Di seguito la testimonianza di Monica Mazzotti, Assistente al Coordinamento Medio Oriente, di ritorno dalla sua ultima missione di monitoraggio dei progetti GVC nella Striscia di Gaza.

Monica ci racconta la storia di una delle tante famiglie vittime del conflitto durato oltre 50 giorni. 

 

Wadi Salqa, Striscia di Gaza. 24 settembre 2014

Questa mattina assieme a Ghassan, coordinatore GVC a Gaza, ci siamo diretti verso Wadi Salqa, nella zona centrale della Striscia di Gaza. Il villaggio si trova ad est, a 2 km dal confine con Israele, la zona più colpita dal conflitto durato oltre 50 giorni.

Dal 26 agosto, data del cessate il fuoco, la popolazione locale attende con trepidazione i futuri scenari possibili, tentando di tornare alla normalità in una zona dove quasi nulla è normale. Si contano i danni subiti e si cerca di recuperare ciò che non è stato distrutto.

Wadi Salqa è un piccolo villaggio di agricoltori, dediti in particolare alla produzione di olio d’oliva e alla coltivazione di ortaggi.
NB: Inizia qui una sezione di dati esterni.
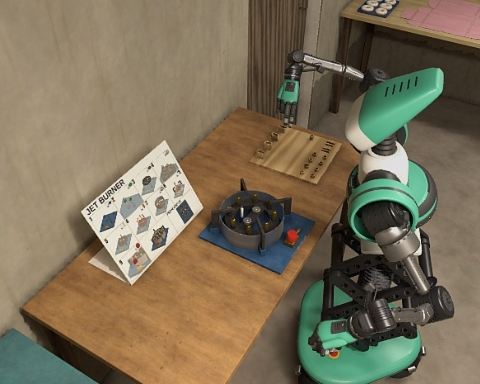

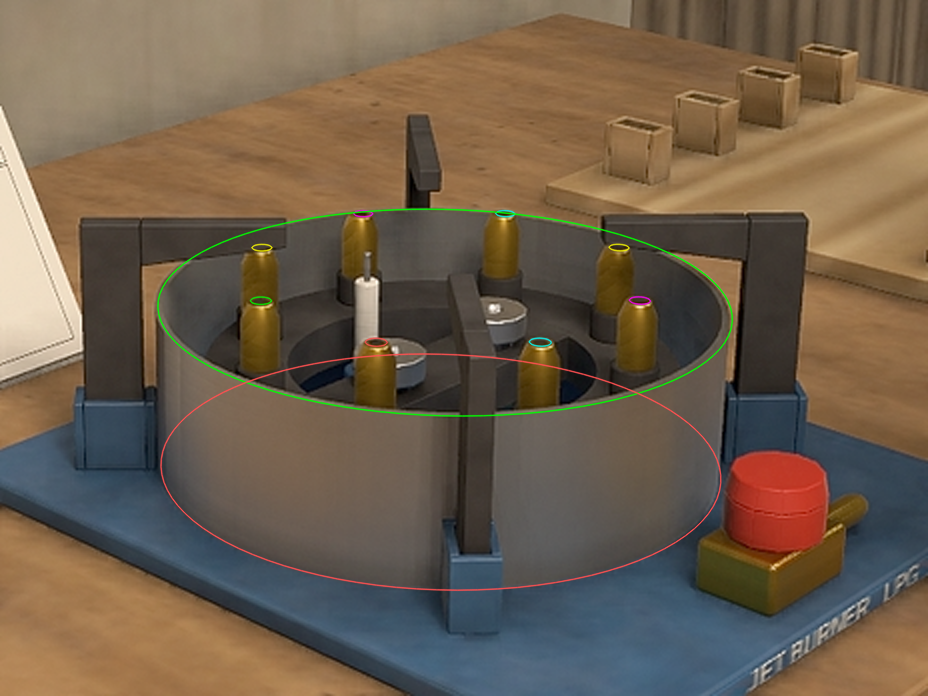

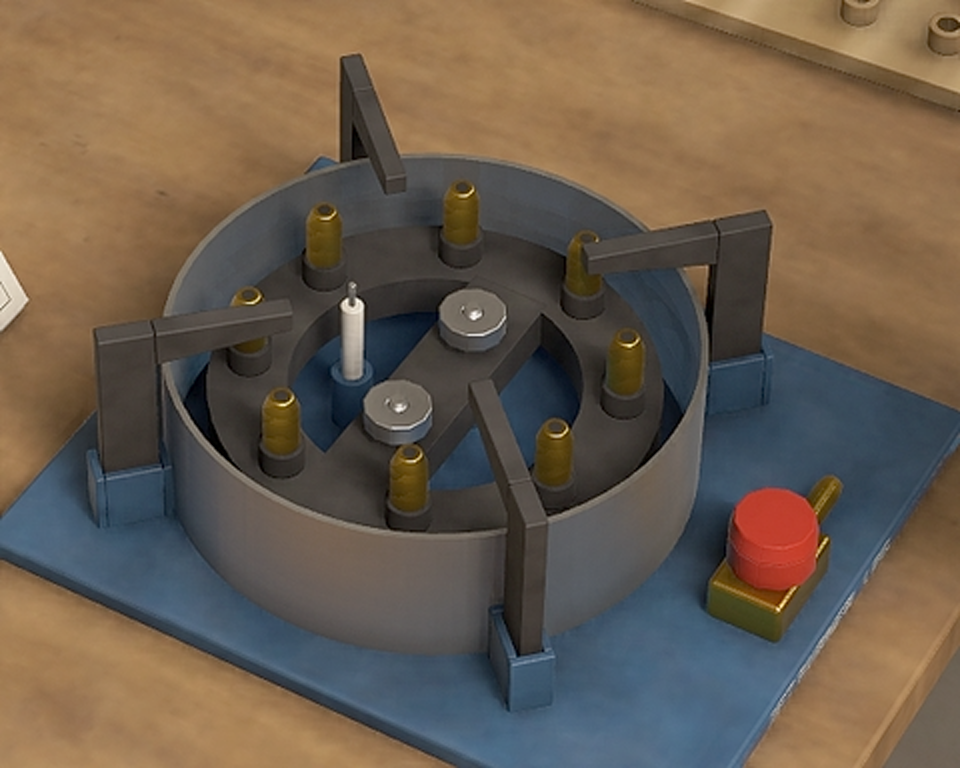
Qui, noi di GVC stiamo assistendo la popolazione locale,  distribuendo acqua potabile attraverso cisterne installate all’interno del villaggio. 

Delle oltre 800 famiglie presenti a Wadi Salqa, oltre un quarto sono rimaste senza casa. Alcune di queste hanno trovato riparo presso una delle scuola delle Nazioni Unite - UNRWA - mentre gli altri sono ospiti presso familiari o amici nelle comunità vicine. C’è chi poi è voluto restare lì dove è nato, accampato presso ciò che resta della propria casa.

Durante la mia visita ho avuto modo di incontrare e parlare con molte persone.

Tra tutti difficilmente dimenticherò la storia della famiglia Abu Daher. Prima di quest’ultima guerra le oltre 70 persone di questa famiglia “allargata” - 20 adulti e 50 bambini - vivevano in 8 case vicine tra di loro dedicandosi interamente al loro uliveto adiacente alle abitazioni: da questo terreno, ricavavano la fonte principale del loro sostentamento economico, l’olio d’oliva.

Le loro case sono state completamente rase al suolo. Non solo. Oltre a case e infrastrutture civili (quali scuole, acquedotti e ospedali) l’esercito israeliano ha distrutto le aree agricole, sradicando alberi, distruggendo serre, macchinari e strutture produttive e riempiendo il suolo di agenti inquinanti. L’uliveto secolare della famiglia Abu Daher ha subito la stessa sorte.

Ora i membri della famiglia Abu Daher vivono accampati in una piccola tenda donata loro dalla Croce Rossa Palestinese, tra l’uliveto e ciò che resta delle proprie case, nell’attesa che qualcosa accada  sperando in un rifugio sicuro prima dell’arrivo dell’inverno.